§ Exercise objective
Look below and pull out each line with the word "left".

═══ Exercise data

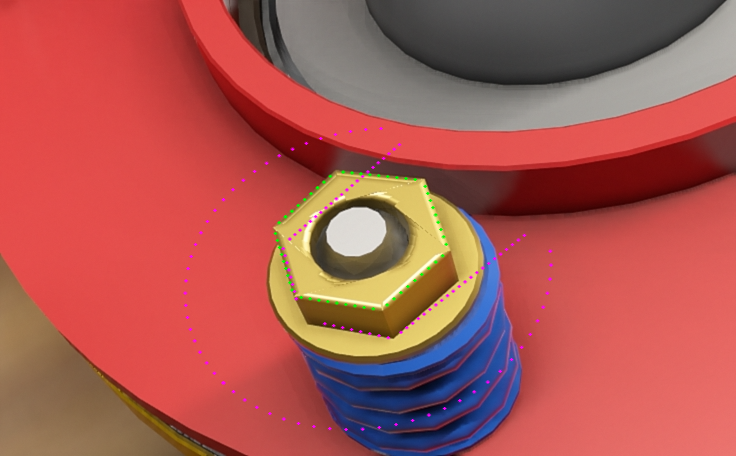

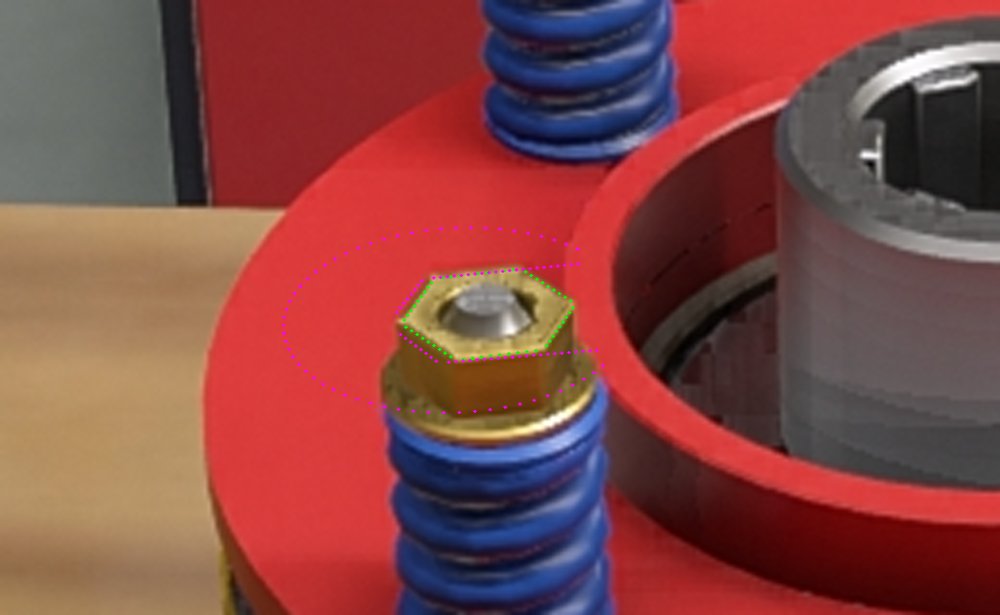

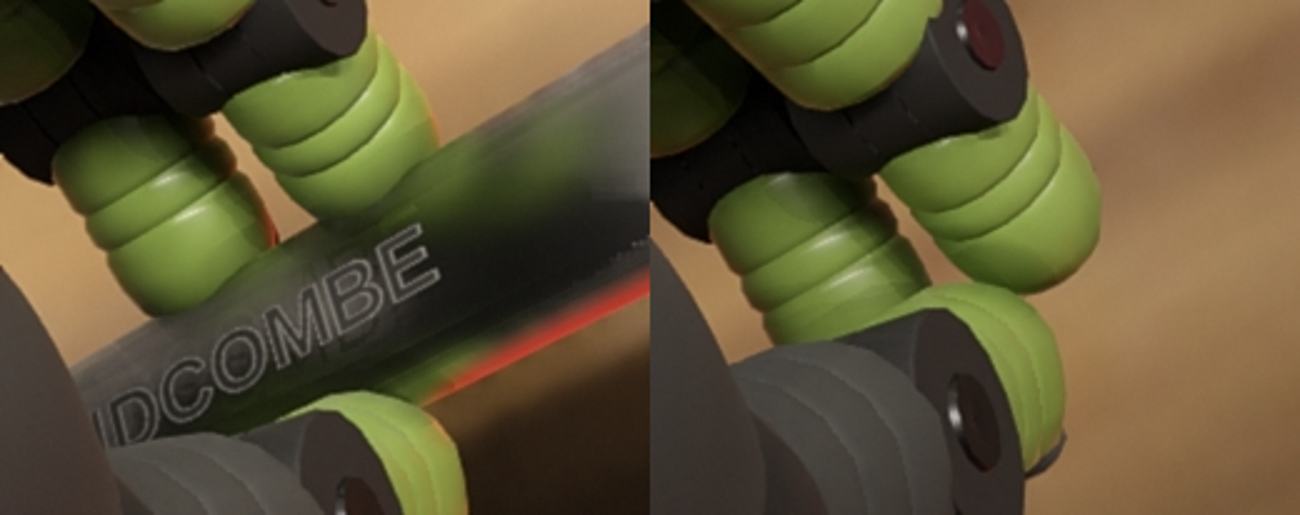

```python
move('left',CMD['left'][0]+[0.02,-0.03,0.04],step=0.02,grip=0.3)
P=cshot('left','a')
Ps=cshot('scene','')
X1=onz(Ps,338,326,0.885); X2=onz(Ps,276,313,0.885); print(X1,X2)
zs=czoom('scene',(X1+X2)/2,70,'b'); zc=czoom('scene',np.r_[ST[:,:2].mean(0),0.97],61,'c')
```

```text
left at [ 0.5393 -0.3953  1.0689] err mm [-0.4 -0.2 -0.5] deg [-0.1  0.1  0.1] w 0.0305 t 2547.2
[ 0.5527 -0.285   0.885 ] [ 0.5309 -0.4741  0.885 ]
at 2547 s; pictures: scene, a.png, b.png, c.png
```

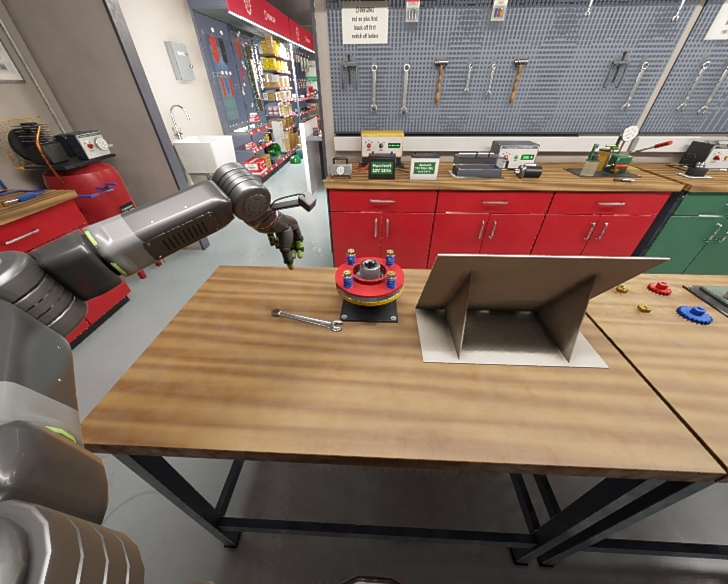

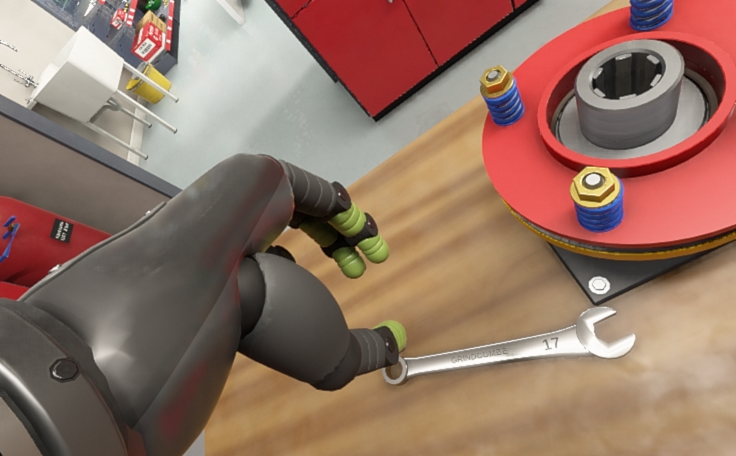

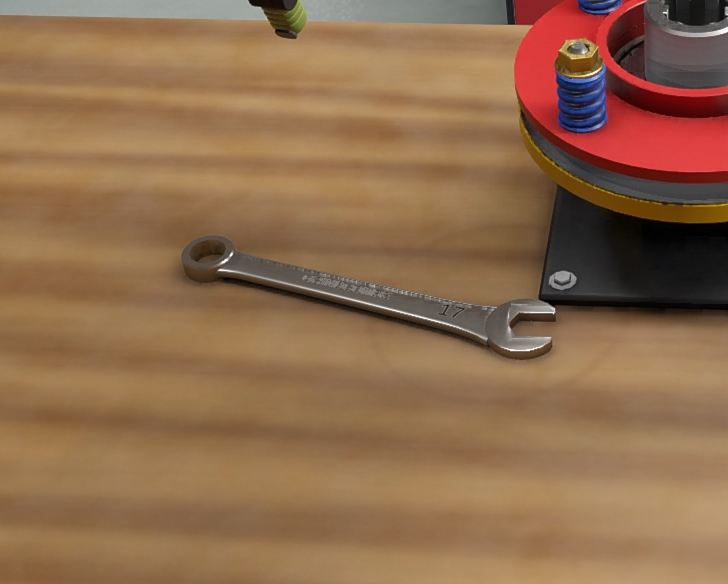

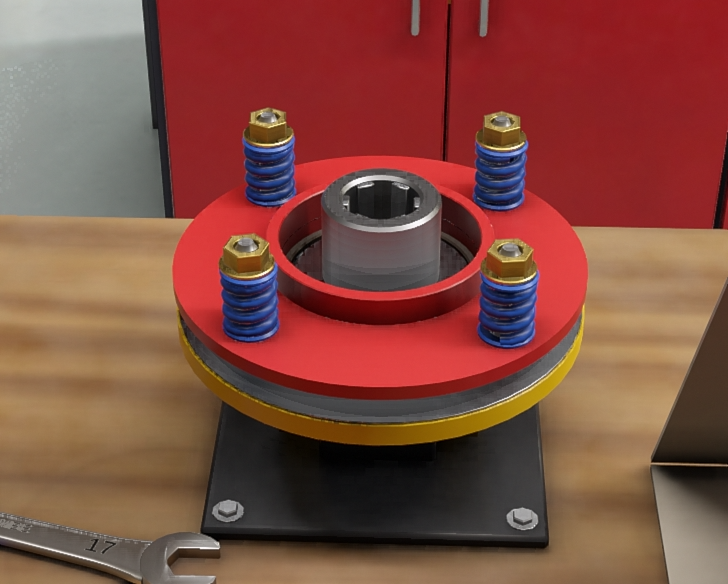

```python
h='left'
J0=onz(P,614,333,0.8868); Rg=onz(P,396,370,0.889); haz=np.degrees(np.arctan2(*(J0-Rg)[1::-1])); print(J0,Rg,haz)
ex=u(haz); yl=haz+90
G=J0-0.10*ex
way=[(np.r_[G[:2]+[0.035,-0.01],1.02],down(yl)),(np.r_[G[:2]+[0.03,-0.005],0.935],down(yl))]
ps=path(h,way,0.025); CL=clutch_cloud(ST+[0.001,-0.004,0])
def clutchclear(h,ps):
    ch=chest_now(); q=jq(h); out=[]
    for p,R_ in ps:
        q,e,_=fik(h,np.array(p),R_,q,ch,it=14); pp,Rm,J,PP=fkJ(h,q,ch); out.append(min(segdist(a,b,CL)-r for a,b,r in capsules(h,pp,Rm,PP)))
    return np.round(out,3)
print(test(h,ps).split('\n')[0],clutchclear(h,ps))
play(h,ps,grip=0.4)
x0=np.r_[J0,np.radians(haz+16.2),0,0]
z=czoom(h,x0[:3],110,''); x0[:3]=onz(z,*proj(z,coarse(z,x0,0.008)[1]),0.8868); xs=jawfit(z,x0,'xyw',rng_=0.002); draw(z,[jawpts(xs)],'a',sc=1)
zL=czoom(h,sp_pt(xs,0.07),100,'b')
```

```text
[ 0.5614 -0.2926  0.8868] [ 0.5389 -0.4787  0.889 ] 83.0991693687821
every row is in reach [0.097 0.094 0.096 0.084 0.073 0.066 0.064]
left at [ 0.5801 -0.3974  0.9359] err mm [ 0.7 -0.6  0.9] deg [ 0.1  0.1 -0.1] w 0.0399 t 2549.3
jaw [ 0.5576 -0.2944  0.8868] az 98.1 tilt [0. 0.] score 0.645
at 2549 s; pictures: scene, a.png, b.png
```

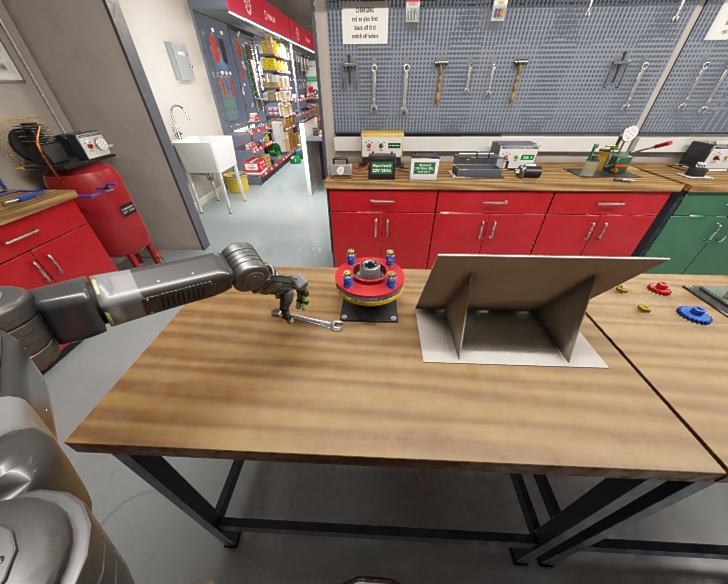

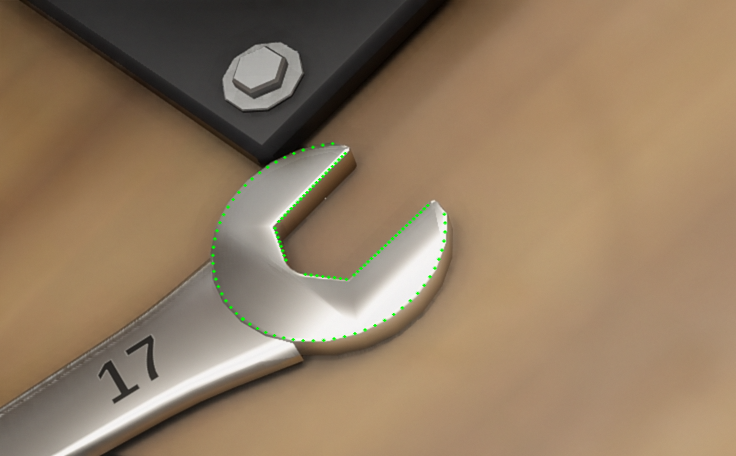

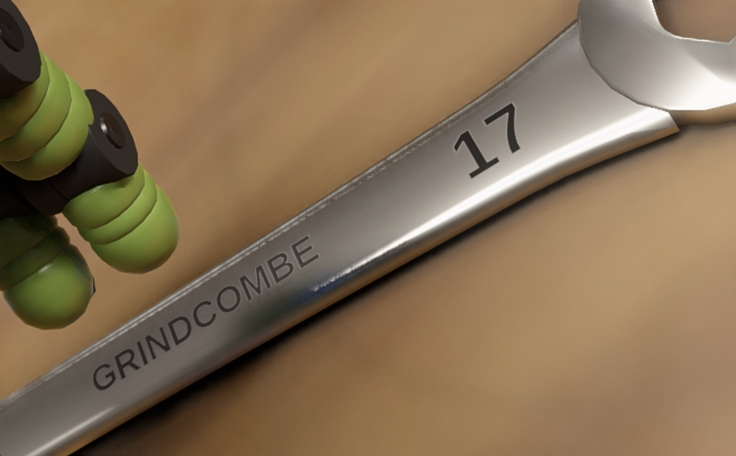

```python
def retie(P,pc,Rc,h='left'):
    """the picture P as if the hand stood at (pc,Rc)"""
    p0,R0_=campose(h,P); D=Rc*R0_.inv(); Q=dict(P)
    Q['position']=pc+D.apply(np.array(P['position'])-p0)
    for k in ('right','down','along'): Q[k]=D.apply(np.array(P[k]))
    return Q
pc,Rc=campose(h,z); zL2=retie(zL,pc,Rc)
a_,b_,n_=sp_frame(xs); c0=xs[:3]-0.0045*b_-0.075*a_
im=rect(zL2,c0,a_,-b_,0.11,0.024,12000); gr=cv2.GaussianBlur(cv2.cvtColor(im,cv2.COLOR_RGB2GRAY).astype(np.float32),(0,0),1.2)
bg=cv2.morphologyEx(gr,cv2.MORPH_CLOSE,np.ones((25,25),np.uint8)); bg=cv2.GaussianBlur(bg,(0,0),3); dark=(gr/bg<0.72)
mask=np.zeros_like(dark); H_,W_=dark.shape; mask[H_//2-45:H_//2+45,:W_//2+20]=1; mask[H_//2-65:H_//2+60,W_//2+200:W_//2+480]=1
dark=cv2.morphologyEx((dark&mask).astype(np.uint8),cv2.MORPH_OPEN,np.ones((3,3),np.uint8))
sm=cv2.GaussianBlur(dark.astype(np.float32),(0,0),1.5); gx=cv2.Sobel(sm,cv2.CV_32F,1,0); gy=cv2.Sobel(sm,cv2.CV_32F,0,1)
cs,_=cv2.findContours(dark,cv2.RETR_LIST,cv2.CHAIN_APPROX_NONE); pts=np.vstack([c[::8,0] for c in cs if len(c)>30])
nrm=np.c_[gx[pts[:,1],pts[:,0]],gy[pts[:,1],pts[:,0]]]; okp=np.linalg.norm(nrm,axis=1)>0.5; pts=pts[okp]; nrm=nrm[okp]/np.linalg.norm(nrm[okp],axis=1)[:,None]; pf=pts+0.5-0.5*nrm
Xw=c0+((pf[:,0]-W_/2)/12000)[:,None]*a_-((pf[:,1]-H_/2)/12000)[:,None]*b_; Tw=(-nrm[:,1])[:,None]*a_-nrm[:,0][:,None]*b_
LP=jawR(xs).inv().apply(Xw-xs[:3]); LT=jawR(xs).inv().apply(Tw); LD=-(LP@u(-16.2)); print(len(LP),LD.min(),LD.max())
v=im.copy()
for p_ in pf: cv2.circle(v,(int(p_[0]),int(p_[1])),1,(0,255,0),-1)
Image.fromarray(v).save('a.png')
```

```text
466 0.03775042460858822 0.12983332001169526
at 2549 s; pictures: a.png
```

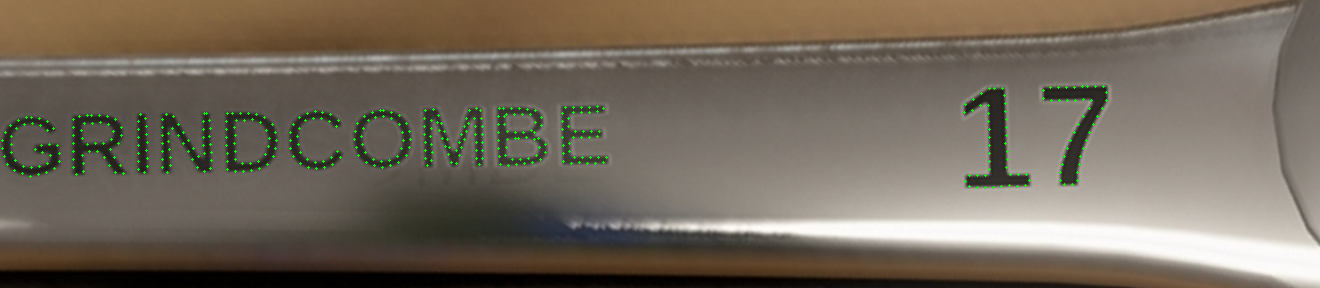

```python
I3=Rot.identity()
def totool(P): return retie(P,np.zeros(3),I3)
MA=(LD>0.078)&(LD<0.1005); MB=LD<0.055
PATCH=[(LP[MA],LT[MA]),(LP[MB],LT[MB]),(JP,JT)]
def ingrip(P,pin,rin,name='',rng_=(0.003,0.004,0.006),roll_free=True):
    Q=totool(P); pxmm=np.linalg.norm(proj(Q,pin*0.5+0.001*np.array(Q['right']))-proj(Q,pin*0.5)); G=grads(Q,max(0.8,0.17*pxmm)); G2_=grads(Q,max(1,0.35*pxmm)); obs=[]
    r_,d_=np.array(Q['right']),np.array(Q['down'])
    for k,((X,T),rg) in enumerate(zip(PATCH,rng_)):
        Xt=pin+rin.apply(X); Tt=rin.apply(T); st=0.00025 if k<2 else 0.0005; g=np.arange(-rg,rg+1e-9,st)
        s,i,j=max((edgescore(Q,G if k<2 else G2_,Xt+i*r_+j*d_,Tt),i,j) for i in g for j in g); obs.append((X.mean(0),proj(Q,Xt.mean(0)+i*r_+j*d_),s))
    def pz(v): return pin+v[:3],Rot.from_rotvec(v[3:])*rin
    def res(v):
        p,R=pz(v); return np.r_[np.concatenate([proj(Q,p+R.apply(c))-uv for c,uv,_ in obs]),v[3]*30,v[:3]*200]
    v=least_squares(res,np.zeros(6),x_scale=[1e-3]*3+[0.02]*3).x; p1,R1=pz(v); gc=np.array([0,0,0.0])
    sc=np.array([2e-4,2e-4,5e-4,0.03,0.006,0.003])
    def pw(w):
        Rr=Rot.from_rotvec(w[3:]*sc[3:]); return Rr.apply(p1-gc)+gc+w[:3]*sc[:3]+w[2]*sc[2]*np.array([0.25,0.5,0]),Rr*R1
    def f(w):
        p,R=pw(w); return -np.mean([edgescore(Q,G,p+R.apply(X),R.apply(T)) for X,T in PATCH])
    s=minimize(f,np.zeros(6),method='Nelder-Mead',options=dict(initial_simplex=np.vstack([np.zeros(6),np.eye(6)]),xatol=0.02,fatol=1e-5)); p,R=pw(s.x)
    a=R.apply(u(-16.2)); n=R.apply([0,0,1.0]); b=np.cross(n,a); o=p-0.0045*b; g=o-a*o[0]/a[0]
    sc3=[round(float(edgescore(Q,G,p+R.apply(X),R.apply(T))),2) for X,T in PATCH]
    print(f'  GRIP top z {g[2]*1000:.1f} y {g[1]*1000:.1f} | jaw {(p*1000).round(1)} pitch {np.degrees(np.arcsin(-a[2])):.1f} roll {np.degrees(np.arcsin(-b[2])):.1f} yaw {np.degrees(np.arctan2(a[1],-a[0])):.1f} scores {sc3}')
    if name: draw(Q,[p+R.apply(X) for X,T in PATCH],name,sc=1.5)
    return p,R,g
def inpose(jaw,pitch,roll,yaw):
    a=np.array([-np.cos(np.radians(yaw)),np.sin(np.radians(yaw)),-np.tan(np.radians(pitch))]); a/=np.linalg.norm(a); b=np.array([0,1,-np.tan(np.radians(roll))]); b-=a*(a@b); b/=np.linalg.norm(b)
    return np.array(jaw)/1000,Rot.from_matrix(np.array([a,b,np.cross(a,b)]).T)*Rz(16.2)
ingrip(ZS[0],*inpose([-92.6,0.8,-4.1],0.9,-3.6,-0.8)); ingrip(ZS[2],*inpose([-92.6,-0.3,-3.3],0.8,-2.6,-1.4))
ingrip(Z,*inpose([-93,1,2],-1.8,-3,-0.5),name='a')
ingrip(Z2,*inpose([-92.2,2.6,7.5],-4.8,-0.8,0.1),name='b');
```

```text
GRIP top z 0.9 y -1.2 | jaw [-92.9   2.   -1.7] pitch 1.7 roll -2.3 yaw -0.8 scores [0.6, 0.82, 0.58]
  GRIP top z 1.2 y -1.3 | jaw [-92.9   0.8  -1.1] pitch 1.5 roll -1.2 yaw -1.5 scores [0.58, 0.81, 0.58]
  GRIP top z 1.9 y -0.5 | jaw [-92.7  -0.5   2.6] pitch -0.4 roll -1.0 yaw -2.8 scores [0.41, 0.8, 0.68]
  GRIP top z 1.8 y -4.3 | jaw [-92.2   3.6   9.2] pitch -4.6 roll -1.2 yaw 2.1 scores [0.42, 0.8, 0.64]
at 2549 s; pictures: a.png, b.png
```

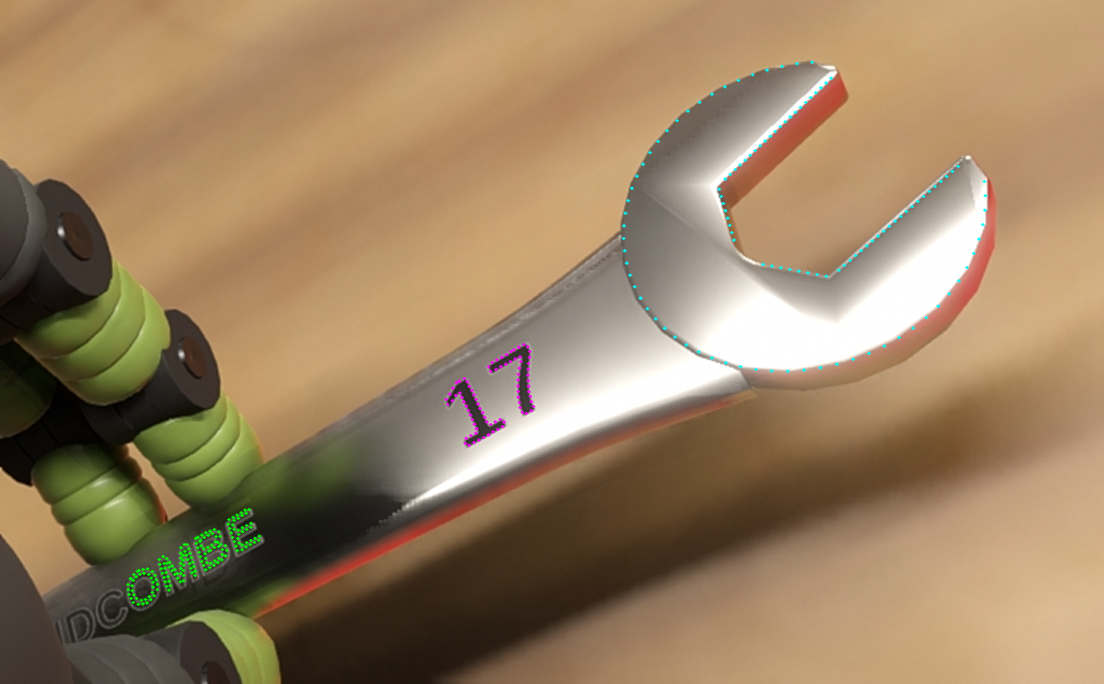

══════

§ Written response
move('left',CMD['left'][0]+[0.02,-0.03,0.04],step=0.02,grip=0.3)
P=cshot('left','a')
left at [ 0.5393 -0.3953  1.0689] err mm [-0.4 -0.2 -0.5] deg [-0.1  0.1  0.1] w 0.0305 t 2547.2
h='left'
left at [ 0.5801 -0.3974  0.9359] err mm [ 0.7 -0.6  0.9] deg [ 0.1  0.1 -0.1] w 0.0399 t 2549.3
def retie(P,pc,Rc,h='left'):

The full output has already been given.